Let's go through the problem together based on the graph of $g(t)$ and the questions:

(a) At which $t$-values (if any) is $g(t)$ not differentiable? Explain.

A function is not differentiable at points where:

• There is a sharp corner or cusp.
• The function is discontinuous.
• The slope is vertical (infinite).

From the graph, look for any sharp corners or discontinuities in $g(t)$.

(b) For which $t$-values (if any) do we have $g'(t) = 0$? Explain.
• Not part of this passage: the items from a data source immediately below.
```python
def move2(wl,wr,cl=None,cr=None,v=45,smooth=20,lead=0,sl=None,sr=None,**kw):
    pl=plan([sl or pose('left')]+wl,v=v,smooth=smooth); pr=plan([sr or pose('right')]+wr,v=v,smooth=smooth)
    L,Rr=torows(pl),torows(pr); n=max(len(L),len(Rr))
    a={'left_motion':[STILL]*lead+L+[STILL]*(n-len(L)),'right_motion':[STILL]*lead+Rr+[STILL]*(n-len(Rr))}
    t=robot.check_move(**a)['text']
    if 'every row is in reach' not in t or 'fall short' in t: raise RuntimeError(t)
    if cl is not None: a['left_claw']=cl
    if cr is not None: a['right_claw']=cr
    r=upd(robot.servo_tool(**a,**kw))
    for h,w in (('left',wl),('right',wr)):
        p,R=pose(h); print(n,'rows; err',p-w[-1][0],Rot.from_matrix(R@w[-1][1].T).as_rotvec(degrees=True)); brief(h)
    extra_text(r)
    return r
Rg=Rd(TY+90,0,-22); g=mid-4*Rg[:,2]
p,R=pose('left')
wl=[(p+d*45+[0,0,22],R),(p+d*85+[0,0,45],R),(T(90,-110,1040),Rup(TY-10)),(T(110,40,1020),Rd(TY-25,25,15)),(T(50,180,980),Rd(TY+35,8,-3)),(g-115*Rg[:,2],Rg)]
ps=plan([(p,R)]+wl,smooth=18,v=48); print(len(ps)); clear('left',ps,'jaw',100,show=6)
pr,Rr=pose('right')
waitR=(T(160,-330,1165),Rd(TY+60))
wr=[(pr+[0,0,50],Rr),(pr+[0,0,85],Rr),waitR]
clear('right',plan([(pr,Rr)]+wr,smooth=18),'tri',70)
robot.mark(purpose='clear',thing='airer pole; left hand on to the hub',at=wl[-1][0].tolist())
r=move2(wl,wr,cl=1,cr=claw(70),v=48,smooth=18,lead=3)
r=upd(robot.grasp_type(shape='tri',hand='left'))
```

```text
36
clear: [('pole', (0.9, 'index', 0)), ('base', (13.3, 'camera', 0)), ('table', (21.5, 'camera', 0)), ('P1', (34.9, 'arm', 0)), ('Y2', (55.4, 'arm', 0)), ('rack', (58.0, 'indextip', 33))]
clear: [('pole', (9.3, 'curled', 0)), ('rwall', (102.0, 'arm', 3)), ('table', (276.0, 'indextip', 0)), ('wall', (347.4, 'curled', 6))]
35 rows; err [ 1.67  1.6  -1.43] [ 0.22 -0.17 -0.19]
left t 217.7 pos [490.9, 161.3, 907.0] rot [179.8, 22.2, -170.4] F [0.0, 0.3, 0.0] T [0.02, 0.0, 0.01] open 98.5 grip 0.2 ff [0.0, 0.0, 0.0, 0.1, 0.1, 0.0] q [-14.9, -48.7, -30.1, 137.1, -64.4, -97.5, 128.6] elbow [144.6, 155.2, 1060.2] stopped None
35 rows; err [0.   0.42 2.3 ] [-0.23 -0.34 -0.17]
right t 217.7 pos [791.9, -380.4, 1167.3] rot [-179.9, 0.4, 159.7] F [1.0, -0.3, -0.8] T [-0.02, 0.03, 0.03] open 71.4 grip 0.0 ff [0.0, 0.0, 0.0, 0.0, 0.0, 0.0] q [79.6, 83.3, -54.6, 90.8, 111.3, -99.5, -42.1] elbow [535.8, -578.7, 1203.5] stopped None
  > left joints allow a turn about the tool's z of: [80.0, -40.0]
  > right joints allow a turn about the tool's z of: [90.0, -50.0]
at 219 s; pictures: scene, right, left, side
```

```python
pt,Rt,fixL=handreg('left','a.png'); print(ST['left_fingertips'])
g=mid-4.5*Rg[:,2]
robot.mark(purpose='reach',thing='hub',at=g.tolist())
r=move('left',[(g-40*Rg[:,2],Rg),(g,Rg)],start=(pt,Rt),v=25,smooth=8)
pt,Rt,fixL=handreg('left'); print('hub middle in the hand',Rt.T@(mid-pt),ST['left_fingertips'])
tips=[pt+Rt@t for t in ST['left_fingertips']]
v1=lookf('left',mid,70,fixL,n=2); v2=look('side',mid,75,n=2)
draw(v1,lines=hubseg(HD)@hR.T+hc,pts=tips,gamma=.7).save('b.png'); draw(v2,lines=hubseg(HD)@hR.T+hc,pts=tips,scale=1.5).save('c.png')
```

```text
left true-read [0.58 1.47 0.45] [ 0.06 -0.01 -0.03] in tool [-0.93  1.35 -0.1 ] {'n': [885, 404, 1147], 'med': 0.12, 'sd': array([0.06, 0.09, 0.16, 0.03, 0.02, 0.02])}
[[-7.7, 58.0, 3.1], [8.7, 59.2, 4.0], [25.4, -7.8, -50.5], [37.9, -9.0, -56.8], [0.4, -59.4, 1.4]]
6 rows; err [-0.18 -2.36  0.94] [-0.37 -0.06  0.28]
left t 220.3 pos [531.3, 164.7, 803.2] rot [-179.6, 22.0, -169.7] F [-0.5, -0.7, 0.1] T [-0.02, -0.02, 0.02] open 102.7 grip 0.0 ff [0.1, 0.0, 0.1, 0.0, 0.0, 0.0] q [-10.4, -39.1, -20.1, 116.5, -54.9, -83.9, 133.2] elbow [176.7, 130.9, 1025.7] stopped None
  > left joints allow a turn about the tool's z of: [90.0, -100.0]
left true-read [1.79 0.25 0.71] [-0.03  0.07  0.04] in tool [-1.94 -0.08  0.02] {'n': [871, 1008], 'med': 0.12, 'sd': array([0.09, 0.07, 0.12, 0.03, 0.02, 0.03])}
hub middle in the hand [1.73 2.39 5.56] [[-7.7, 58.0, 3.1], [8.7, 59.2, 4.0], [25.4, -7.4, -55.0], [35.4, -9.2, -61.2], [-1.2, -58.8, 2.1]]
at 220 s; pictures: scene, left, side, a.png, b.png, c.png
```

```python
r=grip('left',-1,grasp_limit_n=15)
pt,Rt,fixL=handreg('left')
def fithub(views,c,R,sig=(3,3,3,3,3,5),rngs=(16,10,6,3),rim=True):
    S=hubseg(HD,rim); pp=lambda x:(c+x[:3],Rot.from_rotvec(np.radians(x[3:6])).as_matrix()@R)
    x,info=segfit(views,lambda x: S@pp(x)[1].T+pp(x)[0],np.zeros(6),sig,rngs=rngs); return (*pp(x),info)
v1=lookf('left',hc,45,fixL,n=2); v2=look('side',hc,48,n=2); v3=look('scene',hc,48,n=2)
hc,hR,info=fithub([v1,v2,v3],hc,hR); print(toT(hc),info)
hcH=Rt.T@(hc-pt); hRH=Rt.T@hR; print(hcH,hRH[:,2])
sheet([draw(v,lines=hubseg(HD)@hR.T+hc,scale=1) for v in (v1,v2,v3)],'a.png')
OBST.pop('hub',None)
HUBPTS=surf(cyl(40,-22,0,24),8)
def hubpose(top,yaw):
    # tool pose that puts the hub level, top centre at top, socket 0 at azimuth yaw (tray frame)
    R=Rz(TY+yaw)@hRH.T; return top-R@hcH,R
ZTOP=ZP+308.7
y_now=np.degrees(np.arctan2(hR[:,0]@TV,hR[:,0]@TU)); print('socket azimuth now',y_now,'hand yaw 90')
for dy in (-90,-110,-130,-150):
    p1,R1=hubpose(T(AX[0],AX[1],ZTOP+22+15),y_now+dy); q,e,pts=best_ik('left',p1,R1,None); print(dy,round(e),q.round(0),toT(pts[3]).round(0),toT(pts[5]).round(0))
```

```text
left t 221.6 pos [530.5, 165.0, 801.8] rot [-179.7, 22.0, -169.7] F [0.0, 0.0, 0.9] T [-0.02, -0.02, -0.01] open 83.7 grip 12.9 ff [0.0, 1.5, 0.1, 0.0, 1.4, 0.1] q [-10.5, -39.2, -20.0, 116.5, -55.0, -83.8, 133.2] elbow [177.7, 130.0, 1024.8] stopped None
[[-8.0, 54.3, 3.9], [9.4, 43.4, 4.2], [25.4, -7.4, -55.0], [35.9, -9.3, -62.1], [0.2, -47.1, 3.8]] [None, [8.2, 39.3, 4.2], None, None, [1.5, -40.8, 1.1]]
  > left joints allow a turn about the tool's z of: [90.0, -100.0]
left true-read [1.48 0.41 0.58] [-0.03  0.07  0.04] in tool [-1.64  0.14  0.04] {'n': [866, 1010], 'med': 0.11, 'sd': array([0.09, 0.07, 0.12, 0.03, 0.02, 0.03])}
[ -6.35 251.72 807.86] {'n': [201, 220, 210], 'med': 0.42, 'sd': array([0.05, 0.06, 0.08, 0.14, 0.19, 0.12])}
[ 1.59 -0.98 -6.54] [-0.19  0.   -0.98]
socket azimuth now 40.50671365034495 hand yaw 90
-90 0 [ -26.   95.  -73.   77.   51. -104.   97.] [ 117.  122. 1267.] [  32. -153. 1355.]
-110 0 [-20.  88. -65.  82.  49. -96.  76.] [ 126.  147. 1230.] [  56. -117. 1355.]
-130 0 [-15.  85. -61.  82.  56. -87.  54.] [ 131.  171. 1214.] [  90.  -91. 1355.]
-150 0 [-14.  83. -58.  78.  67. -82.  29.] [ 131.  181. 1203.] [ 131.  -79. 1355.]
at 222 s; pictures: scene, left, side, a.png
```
To find where $g'(t) = 0$, look for points where the tangent line to the graph is horizontal. These points correspond to local maxima, minima, or inflection points.

(c) Which value is greater, $g'(6)$ or $g'(8)$? How do you know?

We are comparing the slopes of the tangent lines at $t = 6$ and $t = 8$. Determine which slope is steeper or has a larger magnitude based on the graph's steepness at these points.

(d) Use the graph to estimate $g'(9)$.

To estimate $g'(9)$, look at the slope of the tangent line at $t = 9$, and approximate its value.

Would you like me to walk you through the steps for each part of the solution in more detail, or clarify any specific part?

Here are 5 related questions:

1. What are the conditions for a function to be differentiable at a point?
2. How do critical points relate to $g'(t) = 0$?
3. How can you tell if the slope of a function is positive, negative, or zero just by looking at the graph?
4. What are the geometric interpretations of the derivative of a function?
5. Why might $g'(6)$ be greater or smaller than $g'(8)$ based on graph behavior?

Tip: When analyzing a graph for differentiability, always check for sharp turns, cusps, and vertical tangents.